Welcome to Week-in-Review by R. Colin Johnson. Here I review the week's tops stories as compiled from interviews I do for EETimes--where you'll find global news for the creators of technology at EETimes.com. This week my top stories include how carbon could enable the world's fastest chips, how hyper-entangled photons claim the world's record for bit-encoding density, how WiMax will make its initial flight at the airport and how Openet is pioneering the next-generation of wireless applications.
Text: http://www.eetimes.com/podcast

Thursday, March 27, 2008

"WIRELESS: Openet pioneers next-gen wireless/wired"

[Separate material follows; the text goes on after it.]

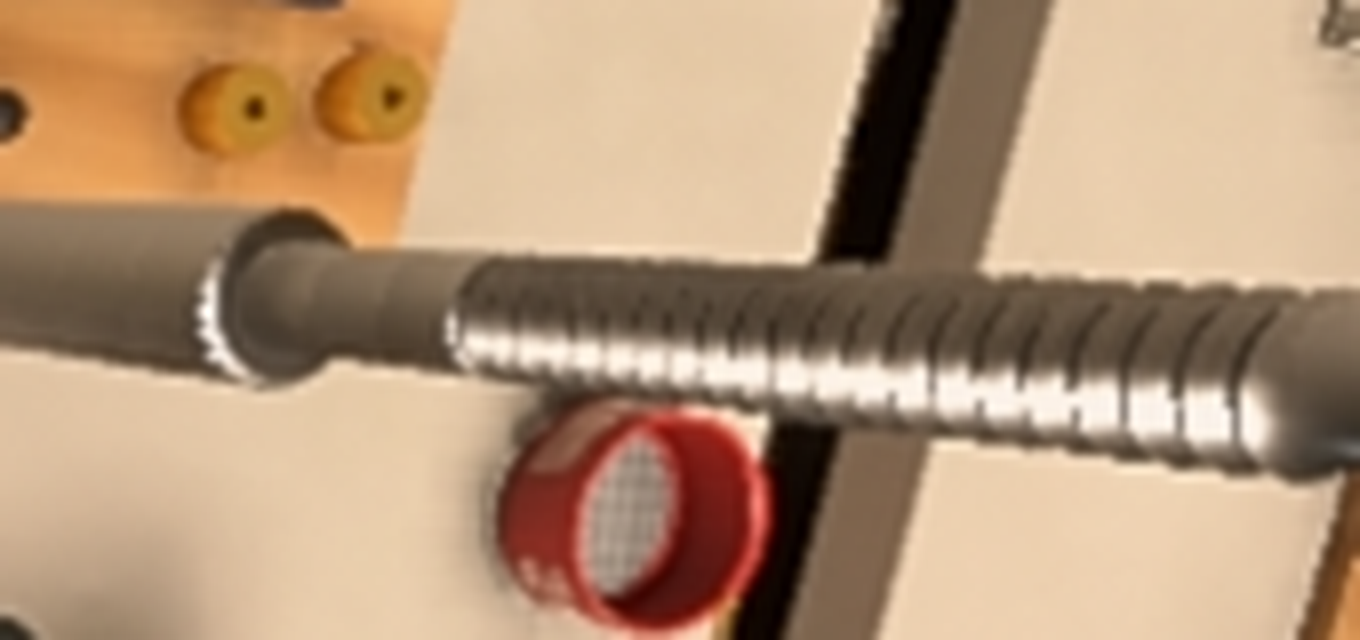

Wireless, wireline and cable network operators all face a common obstacle to providing multimedia services using the new 3G- and 4G-based devices--namely, how to track real-time usage. To gain access to the rich new revenue streams enabled by WiMax and the Internet Protocol Multimedia Subsystem (IMS), operators must combine service delivery with billing functions, which traditionally have been run by different parts of their organizations. To the rescue is coming a new breed of transaction-tracking software companies. Openet, for instance, supplies the FusionWorks Framework engine to AT&T for its new-age Smart Limits service. Smart Limits allows subscribers to specify their own unique rules for limiting network usage, such as setting certain hours of the day for text messaging so that teenagers don't abuse the service after hours. Likewise, to provide the real-time video, gaming, social-networking and other "postpaid" services over next-generation 3G and 4G networks requires dynamic policies that let subscribers make up their own rules governing real-time transactions.
Text: http://www.eetimes.com/showArticle.jhtml?articleID=207000154

Wednesday, March 26, 2008

"QUANTUM: Hyper-entangled photons claim bit-encoding record"

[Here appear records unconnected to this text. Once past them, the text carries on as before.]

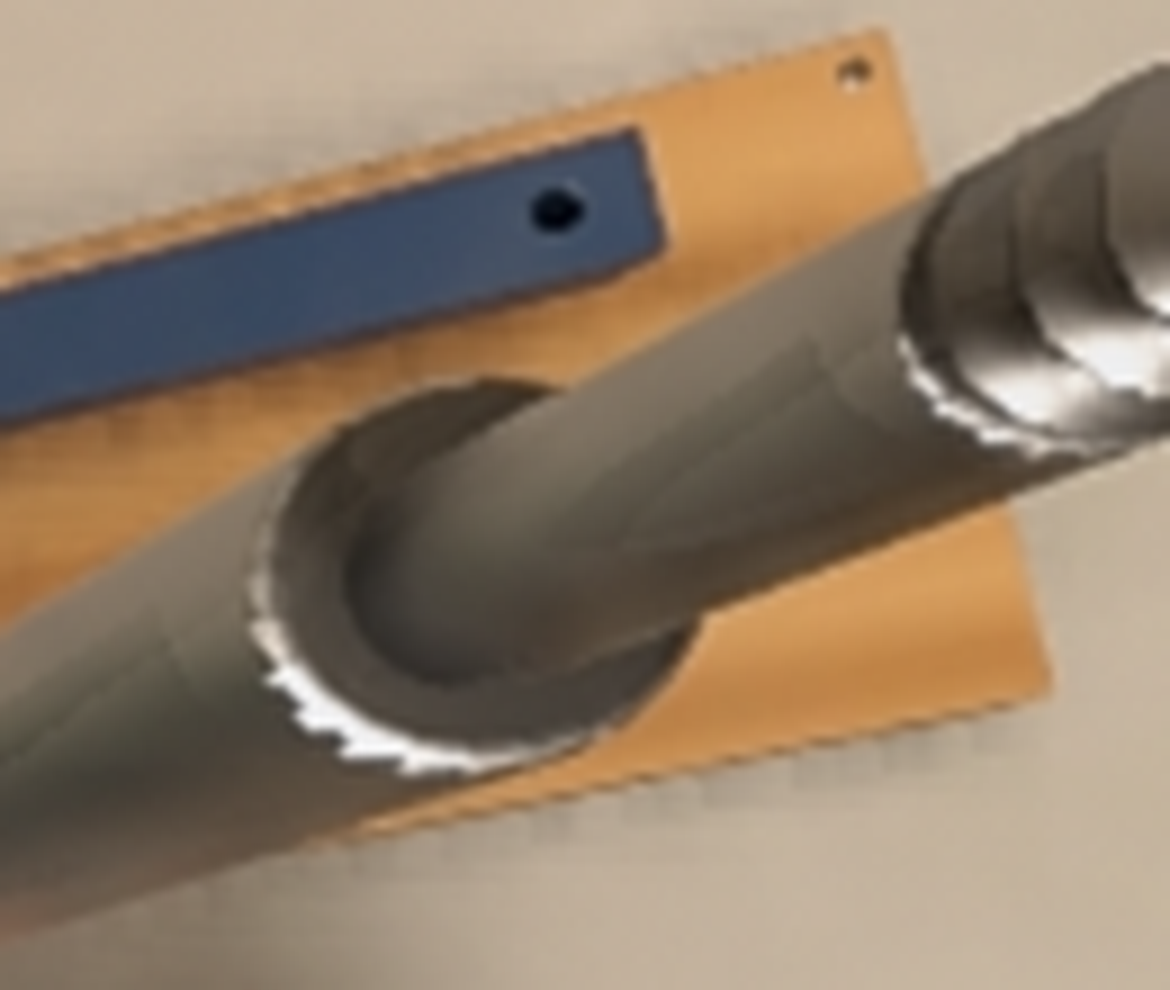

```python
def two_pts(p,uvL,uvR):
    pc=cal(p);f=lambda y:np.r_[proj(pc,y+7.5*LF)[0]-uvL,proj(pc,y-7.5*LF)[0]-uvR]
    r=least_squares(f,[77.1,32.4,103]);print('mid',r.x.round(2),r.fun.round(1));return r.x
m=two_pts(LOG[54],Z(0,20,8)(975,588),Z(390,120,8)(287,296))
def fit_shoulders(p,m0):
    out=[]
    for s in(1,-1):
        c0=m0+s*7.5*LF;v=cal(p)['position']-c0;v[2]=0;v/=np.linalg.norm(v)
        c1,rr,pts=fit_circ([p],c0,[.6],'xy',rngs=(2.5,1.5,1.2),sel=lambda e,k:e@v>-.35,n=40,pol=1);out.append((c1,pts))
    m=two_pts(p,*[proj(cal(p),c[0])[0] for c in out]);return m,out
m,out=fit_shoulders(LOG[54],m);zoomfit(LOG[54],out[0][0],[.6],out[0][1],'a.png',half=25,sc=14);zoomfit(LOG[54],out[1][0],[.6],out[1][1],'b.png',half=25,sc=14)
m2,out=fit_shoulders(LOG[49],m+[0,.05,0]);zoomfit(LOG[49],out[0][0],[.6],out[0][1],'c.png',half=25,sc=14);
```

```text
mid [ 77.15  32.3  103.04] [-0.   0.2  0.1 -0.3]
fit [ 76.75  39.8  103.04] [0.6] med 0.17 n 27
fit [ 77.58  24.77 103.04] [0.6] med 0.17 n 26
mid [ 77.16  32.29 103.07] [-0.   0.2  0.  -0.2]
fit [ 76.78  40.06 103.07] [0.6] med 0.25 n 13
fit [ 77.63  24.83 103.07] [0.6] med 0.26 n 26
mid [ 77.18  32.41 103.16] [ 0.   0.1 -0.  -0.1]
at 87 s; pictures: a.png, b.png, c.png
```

A new world record has been claimed for encoding information onto a binary property of light, according to researchers at the University of Illinois. By "hyper-entangling" photons--that is, using quantum entanglement with multiple degrees of freedom--Professor Paul Kwiat, doctoral candidate Julio Barreiro, and postdoctoral researcher Tzu-Chieh Wei (now at the University of Waterloo) claim to have encoded 1.63 bits per photon. The previous world's records were 1.13 bits per photon without hyper-entanglement, out of a theoretical limit of 1.58 held by Professor Anton Zeilinger at the University of Vienna (and 1.18 with h hyper-entanglement out of a theoretical limit of 2 held by Professor Harald Weinfurter at the University of Munich, Germany). By combining Hyper-entanglement and linear optics, Kwiat, Barreiro and Wei, claim that 2.81 bits per photon could be encoded to someday increase the channel capacity of satellite-to-satellite data transmissions by more than 3.5 times.